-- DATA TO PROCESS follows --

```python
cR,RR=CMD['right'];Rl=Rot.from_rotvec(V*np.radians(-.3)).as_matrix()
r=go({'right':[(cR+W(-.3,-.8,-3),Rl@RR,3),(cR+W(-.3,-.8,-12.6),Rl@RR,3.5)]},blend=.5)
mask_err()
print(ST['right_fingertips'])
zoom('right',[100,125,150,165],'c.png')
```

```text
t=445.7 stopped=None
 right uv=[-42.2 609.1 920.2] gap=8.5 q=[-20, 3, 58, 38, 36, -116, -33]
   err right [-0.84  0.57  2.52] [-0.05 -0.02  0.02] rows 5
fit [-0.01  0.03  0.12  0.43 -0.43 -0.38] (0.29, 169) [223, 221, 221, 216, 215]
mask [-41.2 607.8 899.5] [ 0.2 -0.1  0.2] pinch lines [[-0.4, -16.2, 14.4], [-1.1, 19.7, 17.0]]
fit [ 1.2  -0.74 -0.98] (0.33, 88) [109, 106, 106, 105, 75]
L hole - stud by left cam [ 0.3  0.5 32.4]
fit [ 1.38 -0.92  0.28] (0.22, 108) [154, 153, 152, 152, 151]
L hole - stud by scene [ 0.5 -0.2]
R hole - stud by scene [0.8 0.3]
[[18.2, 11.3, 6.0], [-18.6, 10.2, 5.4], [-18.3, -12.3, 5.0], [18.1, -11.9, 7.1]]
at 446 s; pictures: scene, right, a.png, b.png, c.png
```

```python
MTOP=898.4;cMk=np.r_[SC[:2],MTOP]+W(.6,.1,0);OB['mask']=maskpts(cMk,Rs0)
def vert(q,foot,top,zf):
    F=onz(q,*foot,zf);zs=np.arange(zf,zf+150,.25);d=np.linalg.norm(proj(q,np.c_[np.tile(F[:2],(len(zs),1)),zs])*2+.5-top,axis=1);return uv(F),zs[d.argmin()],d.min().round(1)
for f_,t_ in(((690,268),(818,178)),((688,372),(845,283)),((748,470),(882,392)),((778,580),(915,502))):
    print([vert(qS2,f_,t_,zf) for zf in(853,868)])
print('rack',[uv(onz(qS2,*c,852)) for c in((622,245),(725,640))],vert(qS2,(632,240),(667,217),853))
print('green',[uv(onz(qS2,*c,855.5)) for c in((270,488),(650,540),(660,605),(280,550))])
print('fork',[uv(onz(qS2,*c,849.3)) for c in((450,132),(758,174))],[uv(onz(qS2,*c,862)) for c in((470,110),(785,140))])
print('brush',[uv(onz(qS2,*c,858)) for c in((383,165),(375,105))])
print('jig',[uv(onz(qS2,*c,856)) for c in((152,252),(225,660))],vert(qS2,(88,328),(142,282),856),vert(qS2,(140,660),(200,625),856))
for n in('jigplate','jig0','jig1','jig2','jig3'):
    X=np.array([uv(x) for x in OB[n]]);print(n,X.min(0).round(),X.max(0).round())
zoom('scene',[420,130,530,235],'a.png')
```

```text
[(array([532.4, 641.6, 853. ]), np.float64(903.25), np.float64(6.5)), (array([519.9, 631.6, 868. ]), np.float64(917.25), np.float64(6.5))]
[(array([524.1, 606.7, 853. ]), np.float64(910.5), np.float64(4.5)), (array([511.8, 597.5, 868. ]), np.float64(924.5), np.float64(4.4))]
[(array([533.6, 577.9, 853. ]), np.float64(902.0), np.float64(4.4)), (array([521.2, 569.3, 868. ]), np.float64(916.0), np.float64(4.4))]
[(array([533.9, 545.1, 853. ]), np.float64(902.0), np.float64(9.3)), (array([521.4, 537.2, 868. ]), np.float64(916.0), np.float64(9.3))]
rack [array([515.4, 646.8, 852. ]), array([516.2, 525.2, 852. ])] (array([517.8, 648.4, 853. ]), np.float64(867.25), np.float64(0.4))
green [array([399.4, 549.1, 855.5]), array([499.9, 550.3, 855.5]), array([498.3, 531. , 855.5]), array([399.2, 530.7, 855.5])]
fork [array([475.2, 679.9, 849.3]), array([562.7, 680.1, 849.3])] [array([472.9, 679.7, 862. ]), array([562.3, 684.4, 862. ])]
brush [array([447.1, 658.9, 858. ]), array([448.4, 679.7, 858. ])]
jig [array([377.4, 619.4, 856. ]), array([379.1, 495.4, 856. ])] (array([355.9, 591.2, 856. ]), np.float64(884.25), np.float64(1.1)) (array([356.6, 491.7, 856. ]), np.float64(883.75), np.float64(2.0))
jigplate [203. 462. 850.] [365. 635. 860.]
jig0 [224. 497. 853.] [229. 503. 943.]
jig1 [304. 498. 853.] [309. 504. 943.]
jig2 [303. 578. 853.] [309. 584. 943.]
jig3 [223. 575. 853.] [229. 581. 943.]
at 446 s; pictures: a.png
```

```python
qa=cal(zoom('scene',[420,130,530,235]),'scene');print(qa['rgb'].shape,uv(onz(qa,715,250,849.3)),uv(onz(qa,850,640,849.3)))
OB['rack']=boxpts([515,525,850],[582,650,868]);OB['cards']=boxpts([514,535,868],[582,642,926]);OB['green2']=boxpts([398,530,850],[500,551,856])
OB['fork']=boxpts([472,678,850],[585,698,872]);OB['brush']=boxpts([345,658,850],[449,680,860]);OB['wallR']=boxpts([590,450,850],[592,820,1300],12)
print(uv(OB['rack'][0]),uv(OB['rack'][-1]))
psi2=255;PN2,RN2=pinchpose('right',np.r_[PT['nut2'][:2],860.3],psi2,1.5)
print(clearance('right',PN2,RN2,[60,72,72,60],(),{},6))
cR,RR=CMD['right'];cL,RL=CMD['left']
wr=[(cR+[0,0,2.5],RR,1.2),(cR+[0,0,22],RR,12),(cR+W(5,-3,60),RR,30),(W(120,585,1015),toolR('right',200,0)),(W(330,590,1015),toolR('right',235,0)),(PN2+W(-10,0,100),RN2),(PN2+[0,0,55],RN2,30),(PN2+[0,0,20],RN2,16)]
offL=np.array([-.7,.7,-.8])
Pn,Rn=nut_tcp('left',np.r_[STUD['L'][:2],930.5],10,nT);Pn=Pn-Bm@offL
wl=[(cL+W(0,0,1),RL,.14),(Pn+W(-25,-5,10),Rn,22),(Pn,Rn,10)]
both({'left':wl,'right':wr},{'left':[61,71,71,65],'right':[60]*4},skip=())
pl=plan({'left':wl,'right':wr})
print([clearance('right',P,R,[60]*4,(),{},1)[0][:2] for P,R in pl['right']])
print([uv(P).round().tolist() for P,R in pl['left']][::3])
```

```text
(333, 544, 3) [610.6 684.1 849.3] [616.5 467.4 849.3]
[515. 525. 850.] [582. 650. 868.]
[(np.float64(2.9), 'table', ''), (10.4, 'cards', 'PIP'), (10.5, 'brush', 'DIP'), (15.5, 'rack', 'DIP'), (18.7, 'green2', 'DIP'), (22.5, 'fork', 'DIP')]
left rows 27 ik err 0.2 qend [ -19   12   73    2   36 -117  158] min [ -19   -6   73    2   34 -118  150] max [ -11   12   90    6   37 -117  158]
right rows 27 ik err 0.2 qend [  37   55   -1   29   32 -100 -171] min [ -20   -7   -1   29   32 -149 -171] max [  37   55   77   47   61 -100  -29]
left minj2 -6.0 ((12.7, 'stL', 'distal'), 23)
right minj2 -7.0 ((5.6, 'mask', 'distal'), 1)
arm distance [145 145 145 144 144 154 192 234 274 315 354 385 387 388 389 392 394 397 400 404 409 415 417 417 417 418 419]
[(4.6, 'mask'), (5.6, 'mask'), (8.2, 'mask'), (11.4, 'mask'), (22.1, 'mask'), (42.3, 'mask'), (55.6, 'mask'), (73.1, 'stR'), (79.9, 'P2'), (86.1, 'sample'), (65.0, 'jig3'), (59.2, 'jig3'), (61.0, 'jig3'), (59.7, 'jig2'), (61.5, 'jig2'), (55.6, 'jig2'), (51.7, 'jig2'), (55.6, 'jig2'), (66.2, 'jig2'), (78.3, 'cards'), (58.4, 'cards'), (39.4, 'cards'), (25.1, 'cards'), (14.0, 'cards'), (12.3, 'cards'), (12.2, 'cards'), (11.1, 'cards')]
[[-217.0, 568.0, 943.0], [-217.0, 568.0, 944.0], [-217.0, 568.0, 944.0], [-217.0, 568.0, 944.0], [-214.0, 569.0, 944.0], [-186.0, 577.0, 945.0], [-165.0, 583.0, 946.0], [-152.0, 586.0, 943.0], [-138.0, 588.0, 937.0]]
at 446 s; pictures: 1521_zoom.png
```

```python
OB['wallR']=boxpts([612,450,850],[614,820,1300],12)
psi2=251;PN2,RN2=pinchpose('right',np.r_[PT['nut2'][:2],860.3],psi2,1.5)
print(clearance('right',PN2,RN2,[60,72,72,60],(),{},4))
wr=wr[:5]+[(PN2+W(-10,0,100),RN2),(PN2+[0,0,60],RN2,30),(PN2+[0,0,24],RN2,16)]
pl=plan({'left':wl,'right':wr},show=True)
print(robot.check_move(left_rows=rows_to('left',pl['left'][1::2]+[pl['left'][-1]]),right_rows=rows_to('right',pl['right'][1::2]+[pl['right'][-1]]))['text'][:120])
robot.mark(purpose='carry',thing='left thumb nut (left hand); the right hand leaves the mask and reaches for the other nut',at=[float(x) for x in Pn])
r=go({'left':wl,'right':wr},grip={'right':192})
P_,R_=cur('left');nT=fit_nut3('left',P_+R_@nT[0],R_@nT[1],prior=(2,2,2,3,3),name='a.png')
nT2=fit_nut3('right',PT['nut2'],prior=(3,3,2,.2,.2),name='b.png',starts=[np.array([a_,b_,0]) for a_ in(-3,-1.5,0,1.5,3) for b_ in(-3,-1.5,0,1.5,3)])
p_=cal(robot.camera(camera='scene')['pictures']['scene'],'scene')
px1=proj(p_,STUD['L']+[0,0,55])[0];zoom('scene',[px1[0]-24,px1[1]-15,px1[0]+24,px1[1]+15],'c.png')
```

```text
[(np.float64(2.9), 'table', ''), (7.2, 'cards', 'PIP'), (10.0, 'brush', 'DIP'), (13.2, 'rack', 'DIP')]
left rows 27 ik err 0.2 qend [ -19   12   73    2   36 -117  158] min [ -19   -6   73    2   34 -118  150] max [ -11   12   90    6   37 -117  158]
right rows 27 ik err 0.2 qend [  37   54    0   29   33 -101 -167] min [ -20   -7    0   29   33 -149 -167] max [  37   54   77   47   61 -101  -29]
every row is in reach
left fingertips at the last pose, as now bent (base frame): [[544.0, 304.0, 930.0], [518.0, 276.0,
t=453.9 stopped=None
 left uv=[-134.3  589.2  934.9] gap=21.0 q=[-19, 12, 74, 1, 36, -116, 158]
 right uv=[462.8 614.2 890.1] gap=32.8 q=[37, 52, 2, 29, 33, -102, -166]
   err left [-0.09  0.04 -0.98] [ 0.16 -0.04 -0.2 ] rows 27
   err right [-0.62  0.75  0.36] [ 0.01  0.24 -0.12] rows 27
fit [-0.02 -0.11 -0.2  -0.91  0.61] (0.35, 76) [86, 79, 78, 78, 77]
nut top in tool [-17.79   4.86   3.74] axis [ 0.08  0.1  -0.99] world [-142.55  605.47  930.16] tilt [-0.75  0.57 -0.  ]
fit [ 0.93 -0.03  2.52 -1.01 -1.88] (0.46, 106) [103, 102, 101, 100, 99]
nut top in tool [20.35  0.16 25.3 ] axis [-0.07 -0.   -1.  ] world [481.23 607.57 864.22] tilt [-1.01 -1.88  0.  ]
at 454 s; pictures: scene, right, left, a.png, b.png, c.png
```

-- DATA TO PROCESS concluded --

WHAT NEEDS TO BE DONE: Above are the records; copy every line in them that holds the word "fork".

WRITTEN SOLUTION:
print('fork',[uv(onz(qS2,*c,849.3)) for c in((450,132),(758,174))],[uv(onz(qS2,*c,862)) for c in((470,110),(785,140))])
fork [array([475.2, 679.9, 849.3]), array([562.7, 680.1, 849.3])] [array([472.9, 679.7, 862. ]), array([562.3, 684.4, 862. ])]
OB['fork']=boxpts([472,678,850],[585,698,872]);OB['brush']=boxpts([345,658,850],[449,680,860]);OB['wallR']=boxpts([590,450,850],[592,820,1300],12)
[(np.float64(2.9), 'table', ''), (10.4, 'cards', 'PIP'), (10.5, 'brush', 'DIP'), (15.5, 'rack', 'DIP'), (18.7, 'green2', 'DIP'), (22.5, 'fork', 'DIP')]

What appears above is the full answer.